Even daylight saving disrupts the natural rhythm, and can have health consequences.
“It artificially moves us away from the natural light-dark cycle,” Phillips says. “There are some interesting studies on people who live on the eastern versus the western side of time zones, which is similar to living in standard versus daylight saving time. People on the western edge of time zones have more health problems.”
Light is a mood-enhancer
But daylight saving is popular, because people enjoy the extra exposure to light.
“Light makes us feel like we're in a better mood, and it’s probably why at night a lot of people do seek light and look at their phones,” Cain says. “It’s probably why people over-light their outdoor environments and create light pollution...it makes us feel safe and a little bit happier.”
Cain has a paper now under review that examines the physiological reasons for this, describing the parts of our brain that are affected by our exposure to light. His previous research has looked at how antidepressants (selective serotonin re-uptake inhibitors) increase people’s sensitivity to light, which may be what makes them feel better.
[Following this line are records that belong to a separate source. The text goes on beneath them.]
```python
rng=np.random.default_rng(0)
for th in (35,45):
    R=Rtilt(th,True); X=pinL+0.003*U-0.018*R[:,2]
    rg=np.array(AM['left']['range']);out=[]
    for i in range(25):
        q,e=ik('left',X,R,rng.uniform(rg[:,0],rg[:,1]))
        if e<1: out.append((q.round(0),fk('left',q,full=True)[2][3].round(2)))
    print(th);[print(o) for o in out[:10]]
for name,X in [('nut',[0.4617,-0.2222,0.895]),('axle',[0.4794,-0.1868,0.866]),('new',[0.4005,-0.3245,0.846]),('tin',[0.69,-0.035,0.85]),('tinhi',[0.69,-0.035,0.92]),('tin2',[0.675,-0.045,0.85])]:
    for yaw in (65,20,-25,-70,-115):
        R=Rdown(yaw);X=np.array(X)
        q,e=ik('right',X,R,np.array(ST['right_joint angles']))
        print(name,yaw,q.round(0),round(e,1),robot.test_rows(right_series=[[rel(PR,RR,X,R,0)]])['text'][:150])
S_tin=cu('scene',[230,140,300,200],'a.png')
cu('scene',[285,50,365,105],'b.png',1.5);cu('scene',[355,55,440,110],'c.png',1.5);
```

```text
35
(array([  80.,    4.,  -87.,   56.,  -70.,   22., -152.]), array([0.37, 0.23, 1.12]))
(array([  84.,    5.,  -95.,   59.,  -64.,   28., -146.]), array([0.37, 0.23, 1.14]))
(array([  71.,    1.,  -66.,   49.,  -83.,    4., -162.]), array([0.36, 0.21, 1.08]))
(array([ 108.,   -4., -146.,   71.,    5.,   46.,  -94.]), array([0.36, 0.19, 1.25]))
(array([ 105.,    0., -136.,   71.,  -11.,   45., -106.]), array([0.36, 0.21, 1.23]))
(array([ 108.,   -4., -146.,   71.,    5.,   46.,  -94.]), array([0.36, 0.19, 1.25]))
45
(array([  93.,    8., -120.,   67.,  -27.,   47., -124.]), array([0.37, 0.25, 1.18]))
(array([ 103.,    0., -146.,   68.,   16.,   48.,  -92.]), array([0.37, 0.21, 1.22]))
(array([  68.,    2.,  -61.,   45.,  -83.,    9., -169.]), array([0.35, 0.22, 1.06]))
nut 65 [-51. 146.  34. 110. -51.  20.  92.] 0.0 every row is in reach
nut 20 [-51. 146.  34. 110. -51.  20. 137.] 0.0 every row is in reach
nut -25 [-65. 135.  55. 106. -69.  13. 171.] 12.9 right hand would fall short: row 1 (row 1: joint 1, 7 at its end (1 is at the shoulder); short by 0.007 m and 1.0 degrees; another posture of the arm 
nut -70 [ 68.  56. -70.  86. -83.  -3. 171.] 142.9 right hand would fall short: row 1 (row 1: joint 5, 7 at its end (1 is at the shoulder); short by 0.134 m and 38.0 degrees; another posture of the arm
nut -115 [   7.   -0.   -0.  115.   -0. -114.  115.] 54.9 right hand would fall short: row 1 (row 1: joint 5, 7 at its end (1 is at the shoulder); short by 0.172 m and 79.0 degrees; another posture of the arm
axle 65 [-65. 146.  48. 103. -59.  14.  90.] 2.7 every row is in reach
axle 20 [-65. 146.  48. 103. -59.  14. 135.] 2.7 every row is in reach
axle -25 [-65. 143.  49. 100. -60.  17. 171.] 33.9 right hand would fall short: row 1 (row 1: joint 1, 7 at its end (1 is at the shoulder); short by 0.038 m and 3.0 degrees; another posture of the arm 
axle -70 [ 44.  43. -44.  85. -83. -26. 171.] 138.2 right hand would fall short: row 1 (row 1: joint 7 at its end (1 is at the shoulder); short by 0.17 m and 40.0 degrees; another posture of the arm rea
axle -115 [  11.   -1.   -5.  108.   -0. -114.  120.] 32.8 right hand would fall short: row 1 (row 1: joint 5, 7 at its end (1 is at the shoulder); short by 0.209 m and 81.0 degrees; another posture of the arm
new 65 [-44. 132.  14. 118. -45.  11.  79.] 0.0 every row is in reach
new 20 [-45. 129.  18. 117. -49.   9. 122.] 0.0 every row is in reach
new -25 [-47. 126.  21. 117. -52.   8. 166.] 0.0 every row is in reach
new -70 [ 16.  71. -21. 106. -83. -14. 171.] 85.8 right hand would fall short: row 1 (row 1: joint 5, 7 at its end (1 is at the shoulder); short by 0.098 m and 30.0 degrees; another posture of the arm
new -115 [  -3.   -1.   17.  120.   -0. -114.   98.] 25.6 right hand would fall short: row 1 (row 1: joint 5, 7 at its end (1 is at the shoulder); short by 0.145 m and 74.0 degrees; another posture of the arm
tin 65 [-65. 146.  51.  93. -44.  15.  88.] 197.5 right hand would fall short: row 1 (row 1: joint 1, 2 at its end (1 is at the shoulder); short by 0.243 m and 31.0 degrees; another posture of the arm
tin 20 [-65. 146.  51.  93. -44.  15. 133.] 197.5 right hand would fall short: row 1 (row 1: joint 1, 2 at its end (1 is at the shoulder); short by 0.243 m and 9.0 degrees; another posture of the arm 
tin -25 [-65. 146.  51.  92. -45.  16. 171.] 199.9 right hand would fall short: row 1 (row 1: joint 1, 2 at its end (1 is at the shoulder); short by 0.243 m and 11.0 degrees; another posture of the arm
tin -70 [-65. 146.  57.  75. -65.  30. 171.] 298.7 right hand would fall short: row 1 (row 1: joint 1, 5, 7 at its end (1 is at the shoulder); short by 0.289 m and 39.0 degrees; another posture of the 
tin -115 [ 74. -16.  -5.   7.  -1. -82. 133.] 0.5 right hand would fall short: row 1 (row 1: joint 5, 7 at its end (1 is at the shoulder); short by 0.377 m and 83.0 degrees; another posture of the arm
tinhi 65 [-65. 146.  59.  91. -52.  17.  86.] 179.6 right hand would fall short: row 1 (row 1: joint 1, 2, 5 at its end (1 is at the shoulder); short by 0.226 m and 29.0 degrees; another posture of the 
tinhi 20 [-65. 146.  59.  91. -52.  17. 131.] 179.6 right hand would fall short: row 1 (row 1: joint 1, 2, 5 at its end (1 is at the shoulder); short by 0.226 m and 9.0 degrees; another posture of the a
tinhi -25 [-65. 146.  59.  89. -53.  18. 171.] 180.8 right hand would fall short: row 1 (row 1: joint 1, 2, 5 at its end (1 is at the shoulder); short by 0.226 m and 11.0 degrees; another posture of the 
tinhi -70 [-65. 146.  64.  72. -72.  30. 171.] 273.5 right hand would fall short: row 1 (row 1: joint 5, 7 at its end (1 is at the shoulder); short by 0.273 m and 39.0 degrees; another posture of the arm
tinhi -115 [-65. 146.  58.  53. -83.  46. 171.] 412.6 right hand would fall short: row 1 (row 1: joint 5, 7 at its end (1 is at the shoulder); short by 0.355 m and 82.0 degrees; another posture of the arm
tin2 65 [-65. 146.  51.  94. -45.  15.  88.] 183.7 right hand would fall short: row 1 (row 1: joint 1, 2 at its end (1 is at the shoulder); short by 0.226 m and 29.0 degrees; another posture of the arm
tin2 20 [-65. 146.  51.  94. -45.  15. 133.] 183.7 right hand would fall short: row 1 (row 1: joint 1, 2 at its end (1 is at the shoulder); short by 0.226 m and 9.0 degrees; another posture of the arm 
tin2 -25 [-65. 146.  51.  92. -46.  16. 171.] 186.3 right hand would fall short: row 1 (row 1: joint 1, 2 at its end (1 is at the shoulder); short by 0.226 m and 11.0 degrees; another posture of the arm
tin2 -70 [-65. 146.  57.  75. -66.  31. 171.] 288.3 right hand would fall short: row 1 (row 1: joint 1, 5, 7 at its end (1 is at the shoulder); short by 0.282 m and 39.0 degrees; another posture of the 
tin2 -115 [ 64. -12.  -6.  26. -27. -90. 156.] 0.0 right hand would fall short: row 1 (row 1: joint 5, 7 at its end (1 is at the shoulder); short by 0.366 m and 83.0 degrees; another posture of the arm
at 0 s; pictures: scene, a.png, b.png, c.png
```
“Whether they work or not will depend on the balance of your daytime light and your night-time light. So if you get too much night-time light, it could undo the good of enhancing the daytime light.
“And it's interesting that people who get more light at night are evening-type people. About half of people who are depressed are evening-type people, and those people benefit less from antidepressants. But if you look in the general population, it's only about 20 to 25 per cent.”
Read more: Study turns the spotlight on to shift workers' heart health
Cain and Phillips have an active NHMRC Ideas grant to investigate how light sensitivity is a core mechanism for antidepressant efficacy.
Cain is also examining how language reflects how our bodies and minds respond to light and dark.
“For example, looking on the bright side of things. Darkness is associated with chaos. Without light, there’s more chaotic thought, and a lot of people have problems sleeping, problems with anxiety, because in darkness they're less able to control their emotions.”
We fear the dark for a reason, but we also need the dark to restore balance to our bodies and minds.